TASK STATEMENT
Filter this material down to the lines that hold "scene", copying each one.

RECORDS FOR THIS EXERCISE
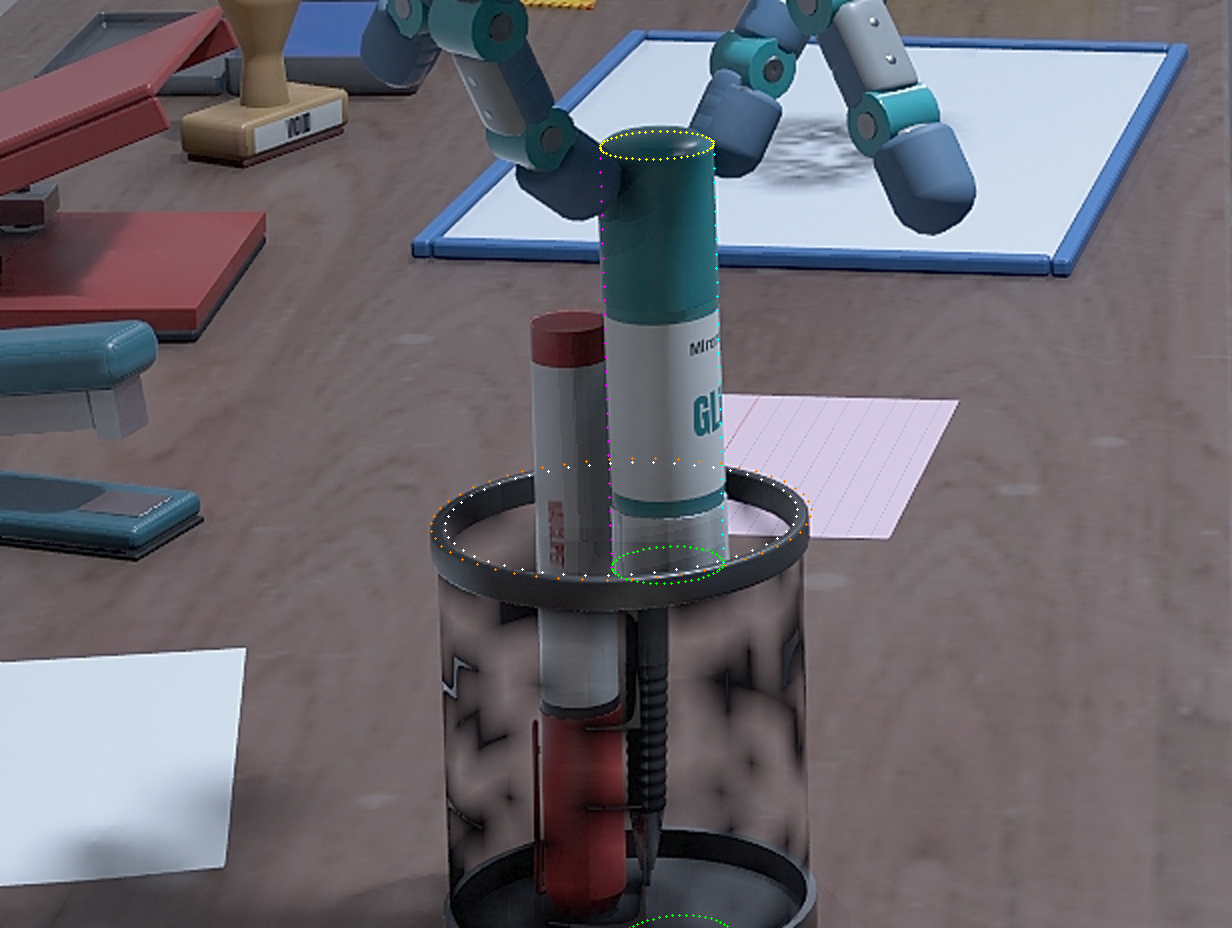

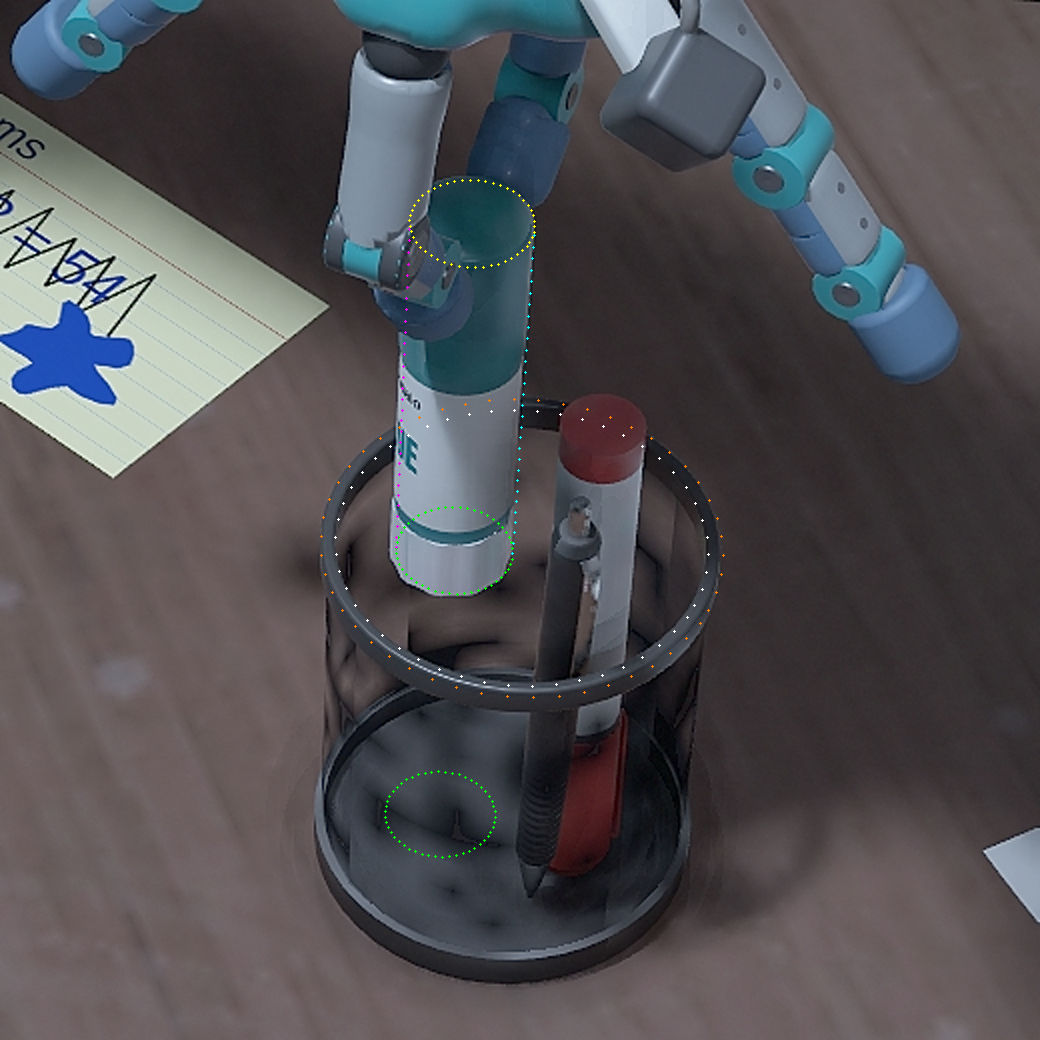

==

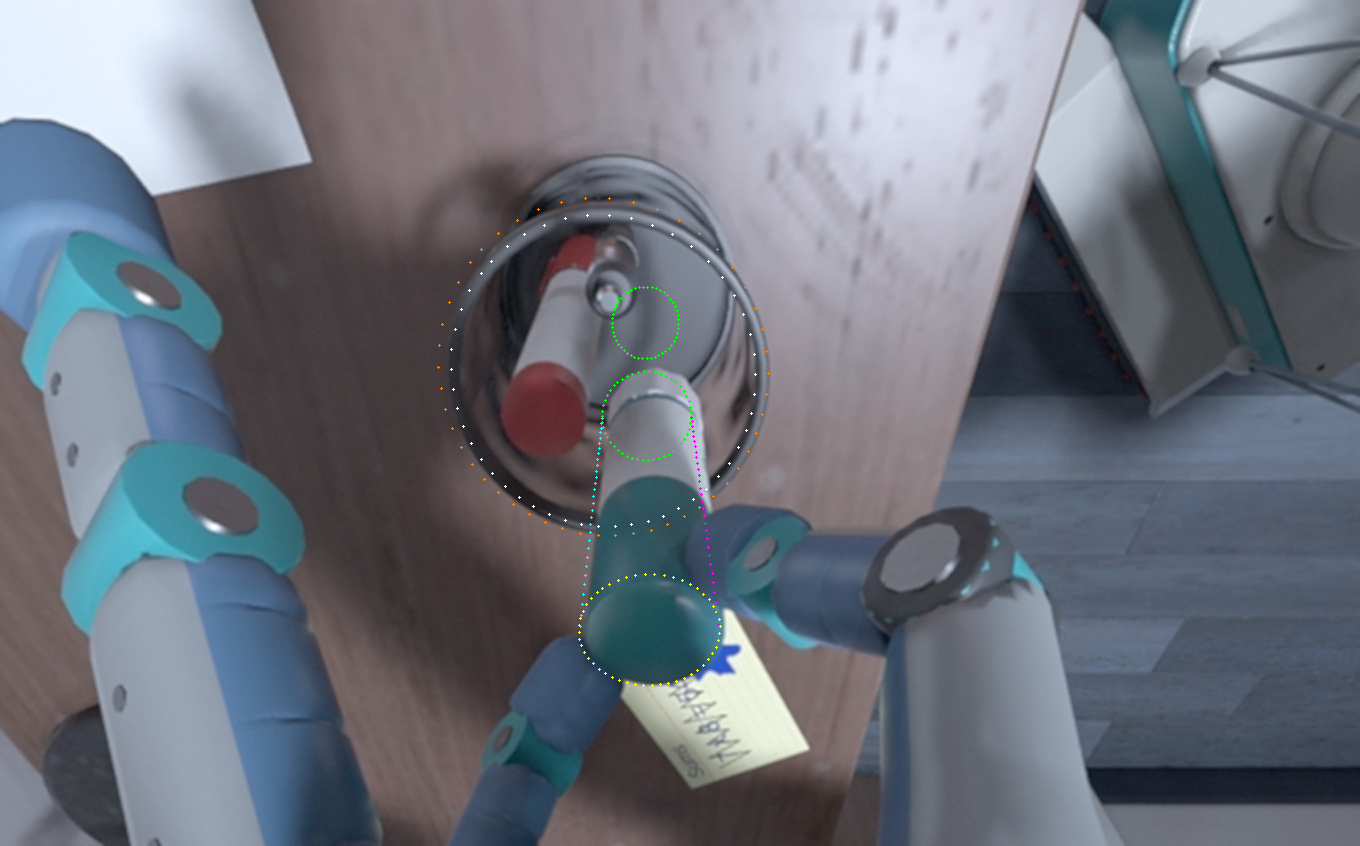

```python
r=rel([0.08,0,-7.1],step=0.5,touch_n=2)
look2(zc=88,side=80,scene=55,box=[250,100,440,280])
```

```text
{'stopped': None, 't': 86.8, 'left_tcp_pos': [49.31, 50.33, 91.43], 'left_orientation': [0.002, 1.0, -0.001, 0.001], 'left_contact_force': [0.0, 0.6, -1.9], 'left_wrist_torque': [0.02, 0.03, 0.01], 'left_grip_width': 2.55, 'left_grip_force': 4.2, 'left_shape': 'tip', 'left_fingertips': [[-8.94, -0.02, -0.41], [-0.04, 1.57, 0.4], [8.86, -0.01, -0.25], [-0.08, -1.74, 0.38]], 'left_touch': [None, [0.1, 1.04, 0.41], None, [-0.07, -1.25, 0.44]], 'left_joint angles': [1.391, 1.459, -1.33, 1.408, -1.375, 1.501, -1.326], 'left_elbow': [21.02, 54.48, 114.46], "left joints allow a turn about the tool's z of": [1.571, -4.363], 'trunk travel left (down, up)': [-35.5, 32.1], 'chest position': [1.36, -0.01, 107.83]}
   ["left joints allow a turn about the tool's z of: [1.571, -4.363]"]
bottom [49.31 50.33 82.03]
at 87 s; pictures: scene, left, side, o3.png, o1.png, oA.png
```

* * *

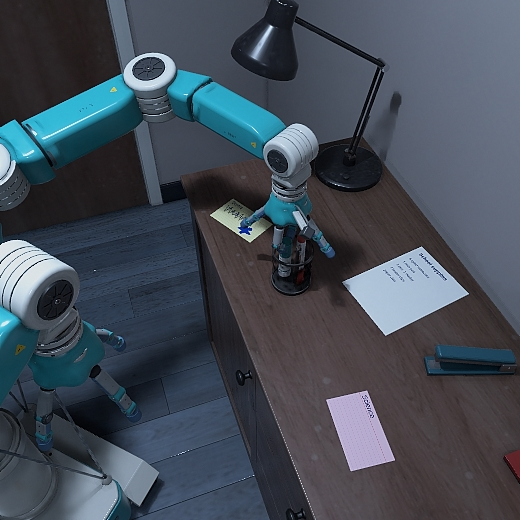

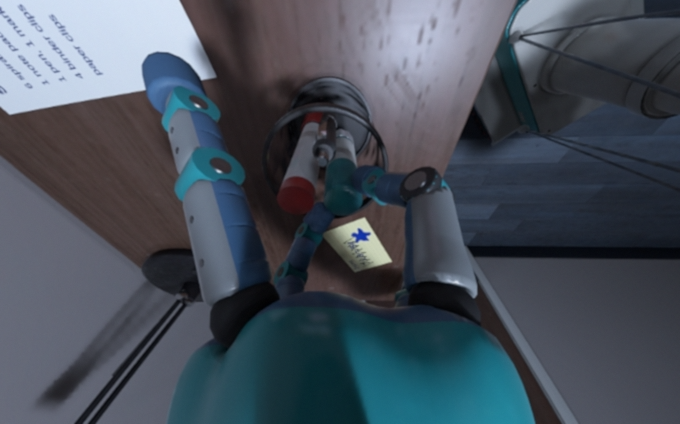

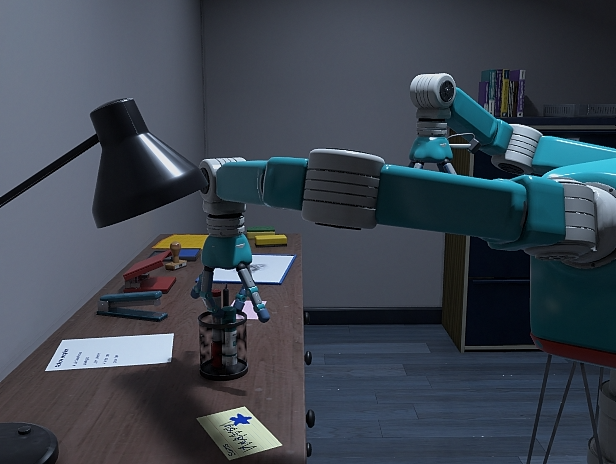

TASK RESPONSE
look2(zc=88,side=80,scene=55,box=[250,100,440,280])
at 87 s; pictures: scene, left, side, o3.png, o1.png, oA.png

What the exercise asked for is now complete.